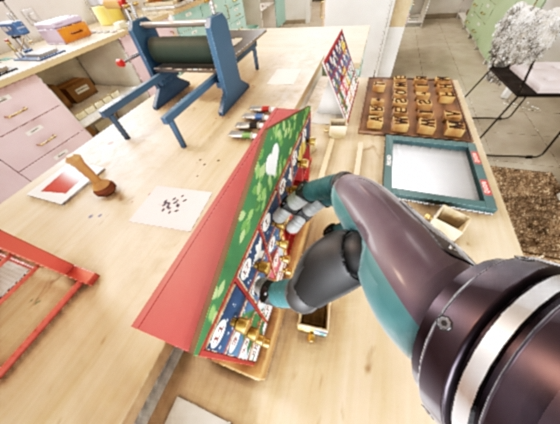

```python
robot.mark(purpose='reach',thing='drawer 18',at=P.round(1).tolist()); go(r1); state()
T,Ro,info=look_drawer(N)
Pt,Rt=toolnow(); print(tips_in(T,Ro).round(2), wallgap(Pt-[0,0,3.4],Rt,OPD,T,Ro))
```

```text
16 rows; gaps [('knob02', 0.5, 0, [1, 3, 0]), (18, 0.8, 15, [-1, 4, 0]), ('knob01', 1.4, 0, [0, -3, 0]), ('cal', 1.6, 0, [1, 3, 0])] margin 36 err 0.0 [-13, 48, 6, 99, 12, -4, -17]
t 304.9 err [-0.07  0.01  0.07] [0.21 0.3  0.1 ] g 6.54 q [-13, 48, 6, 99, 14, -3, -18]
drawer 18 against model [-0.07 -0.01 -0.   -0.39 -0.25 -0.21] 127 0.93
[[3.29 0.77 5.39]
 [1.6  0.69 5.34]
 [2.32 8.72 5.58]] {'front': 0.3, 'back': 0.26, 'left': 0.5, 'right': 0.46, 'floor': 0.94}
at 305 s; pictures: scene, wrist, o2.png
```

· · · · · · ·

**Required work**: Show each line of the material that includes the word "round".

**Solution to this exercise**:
robot.mark(purpose='reach',thing='drawer 18',at=P.round(1).tolist()); go(r1); state()
Pt,Rt=toolnow(); print(tips_in(T,Ro).round(2), wallgap(Pt-[0,0,3.4],Rt,OPD,T,Ro))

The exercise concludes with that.